Perché ci sono anche i cristiani non apostolici romani che non fanno del
predominio del simbolo
della croce il loro valore essenziale. Naturalmente è tutt'altro che
offensiva per chi è ateo e non ha
religione come me, e tantomeno la sento offensiva per chi professa un'altra
religione.
L'elemento straordinario della sentenza, destinata a destare non solo scandalo
ma dibattito e scontro,
sta nel fatto che precipita sullo schermo piatto della realtà italiana che
vive - vivrà? - nei millenni
all'ombra del potere della Chiesa romana. Da questo punto di vista è la
critica profonda al simbolo
per eccellenza, la croce. Proposto finora come una simbologia imposta, affisso
ovunque in scuole,
ospedali, uffici come il connotato forte della nostra cultura. Una
onnivora cultura di stato. E i
cattolici difficilmente molleranno l'idea di essere i gestori della religione di
stato.
Non a caso però la Corte europea ha aggiunto che proprio la presenza dei
crocefissi nelle aule può
facilmente essere interpretata dai ragazzi di ogni età come un evidente segno
religioso e dunque
potrebbe condizionarli: se incoraggia i bambini già cattolici, può invece essere
di condizionamento
e disturbo per quelli di altre religioni e per gli atei.

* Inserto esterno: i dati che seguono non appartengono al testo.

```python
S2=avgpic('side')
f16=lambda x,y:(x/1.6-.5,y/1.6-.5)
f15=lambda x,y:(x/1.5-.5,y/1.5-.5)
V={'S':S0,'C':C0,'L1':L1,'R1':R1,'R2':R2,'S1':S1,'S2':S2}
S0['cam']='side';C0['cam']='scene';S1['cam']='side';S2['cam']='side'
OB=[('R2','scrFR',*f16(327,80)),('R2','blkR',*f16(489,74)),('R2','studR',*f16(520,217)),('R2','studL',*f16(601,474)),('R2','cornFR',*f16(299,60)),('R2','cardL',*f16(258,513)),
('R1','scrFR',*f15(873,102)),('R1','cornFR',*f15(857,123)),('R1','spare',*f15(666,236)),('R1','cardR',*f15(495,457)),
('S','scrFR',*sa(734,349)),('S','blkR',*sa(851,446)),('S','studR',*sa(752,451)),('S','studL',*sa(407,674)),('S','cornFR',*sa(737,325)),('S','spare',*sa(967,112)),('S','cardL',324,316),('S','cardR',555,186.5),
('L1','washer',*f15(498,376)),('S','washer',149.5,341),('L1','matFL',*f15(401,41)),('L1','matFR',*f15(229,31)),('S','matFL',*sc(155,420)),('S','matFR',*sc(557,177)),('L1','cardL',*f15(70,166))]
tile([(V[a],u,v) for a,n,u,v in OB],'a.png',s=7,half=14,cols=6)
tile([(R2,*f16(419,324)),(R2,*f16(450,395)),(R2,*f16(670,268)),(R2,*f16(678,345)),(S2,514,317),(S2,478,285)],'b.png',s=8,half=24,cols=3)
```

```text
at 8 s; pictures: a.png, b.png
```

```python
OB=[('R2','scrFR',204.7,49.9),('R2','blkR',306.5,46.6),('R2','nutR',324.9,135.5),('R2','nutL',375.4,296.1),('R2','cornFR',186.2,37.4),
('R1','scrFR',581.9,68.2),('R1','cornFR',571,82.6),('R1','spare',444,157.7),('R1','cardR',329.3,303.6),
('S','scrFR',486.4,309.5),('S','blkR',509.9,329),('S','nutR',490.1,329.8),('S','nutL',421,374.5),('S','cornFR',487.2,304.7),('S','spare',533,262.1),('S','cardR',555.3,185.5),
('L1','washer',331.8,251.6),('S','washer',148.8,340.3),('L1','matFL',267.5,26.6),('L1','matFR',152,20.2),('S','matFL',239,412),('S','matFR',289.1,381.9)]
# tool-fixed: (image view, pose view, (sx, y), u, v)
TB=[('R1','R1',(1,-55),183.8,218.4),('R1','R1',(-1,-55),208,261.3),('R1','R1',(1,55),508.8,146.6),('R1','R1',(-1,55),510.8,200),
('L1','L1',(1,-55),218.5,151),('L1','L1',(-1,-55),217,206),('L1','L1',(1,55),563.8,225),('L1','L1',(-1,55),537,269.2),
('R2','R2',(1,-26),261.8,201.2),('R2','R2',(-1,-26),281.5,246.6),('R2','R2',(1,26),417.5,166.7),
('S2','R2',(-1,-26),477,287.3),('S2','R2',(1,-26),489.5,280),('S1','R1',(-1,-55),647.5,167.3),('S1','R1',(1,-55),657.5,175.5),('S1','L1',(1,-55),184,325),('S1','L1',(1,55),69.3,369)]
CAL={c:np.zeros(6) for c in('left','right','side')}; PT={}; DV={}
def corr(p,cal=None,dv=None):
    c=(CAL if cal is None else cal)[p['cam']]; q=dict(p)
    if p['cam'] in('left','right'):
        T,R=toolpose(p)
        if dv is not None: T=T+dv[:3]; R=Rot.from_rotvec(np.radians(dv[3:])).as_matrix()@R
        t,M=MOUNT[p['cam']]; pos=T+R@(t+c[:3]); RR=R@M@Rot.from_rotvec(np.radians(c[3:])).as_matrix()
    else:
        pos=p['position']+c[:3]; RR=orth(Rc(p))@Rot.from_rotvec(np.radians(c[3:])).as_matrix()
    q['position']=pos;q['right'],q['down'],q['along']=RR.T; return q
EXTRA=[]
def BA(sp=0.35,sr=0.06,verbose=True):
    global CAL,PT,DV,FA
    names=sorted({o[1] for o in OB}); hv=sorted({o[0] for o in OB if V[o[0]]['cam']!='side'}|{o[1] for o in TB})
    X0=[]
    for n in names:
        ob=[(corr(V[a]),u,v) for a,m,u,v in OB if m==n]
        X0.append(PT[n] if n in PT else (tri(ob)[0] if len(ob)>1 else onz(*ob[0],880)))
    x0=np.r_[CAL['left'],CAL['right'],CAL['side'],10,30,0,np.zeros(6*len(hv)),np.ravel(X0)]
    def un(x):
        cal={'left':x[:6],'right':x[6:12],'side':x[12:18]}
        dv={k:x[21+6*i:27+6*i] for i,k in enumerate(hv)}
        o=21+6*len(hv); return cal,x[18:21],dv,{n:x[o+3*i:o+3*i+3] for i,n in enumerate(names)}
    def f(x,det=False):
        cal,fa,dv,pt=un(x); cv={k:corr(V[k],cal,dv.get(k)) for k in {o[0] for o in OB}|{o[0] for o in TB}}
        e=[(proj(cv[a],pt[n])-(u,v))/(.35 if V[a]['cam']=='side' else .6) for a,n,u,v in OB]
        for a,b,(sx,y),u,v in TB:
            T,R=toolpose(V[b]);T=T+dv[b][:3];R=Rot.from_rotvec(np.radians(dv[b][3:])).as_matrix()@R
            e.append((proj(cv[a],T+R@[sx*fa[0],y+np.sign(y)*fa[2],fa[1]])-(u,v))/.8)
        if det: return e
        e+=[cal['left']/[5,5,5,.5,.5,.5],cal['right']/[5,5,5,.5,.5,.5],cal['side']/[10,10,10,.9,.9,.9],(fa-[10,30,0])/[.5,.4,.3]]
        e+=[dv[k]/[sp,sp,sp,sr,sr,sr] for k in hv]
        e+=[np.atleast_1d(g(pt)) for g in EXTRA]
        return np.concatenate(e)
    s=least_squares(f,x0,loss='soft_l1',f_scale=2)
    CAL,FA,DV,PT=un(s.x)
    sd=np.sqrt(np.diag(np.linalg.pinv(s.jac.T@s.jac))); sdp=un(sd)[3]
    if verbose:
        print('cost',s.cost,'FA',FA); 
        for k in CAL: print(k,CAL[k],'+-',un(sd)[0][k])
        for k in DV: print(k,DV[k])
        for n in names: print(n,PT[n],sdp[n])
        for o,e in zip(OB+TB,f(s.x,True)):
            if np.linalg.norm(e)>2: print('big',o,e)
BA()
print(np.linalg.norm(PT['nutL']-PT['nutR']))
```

Esplode l'ira del Vaticano, il governo di centrodestra accusa, balbettano
dall'opposizione democratica:
«È una questione di cultura, di tradizione». Allora apriamo
anche il libro nero di
queste cultura e tradizione. Il cattolicesimo della Chiesa romana nasconde
dietro il crocifisso
interpretato come riscatto, una cultura e una storia di violenze, sopraffazioni,
guerre. In nome della
croce sono stati commessi grandi misfatti, Crociate, Inquisizioni, la rapina e i
massacri del Nuovo
mondo, la benedizione degli imperi e degli uomini della provvidenza. Pensate
che il cattolicesimo
ha proibito fino all'Ottocento di tradurre in volgare la Bibbia e il Vangelo.
In nome di quel «segno»
si sono commessi i crimini più efferati. E si commettono, con le proibizioni
contro il diritto degli
uomini a gestire la conoscenza e la libertà individuale e sessuale. Se è
la «nostra cultura», come
dichiarano l'intrepida ministra Gelmini e il «pontefice» Buttiglione che accusa
la sentenza di
Strasburgo di essere «aberrante», perché non raccontare il lato oscuro
della croce come simbologia
di potere? Invece è come se continuassero a dire: lo spazio del
visibile, dell'iconografia quotidiana della realtà è mio, lo gestisco io e ci
metto le insegne che voglio io.
È questo che è sbagliato. La Conferenza episcopale strilla che
si tratta di sentenza «ideologica». Racconti della violenza nella
cultura storica della Chiesa romana apostolica, dei roghi contro la ragione
eretica che da sola ha
fatto progredire l'umanità. Se è l'origine salvifica per tutti che si
vuole difendere, allora va accettato
e relativizzato al presente, perché in origine esso era solo un segno di
riconoscibilità dei luoghi
clandestini di preghiera e culto. Non un simbolo imposto, che rischia di
richiamare un rituale
comunque di morte, contro gli altri, le altre culture, storie, religioni.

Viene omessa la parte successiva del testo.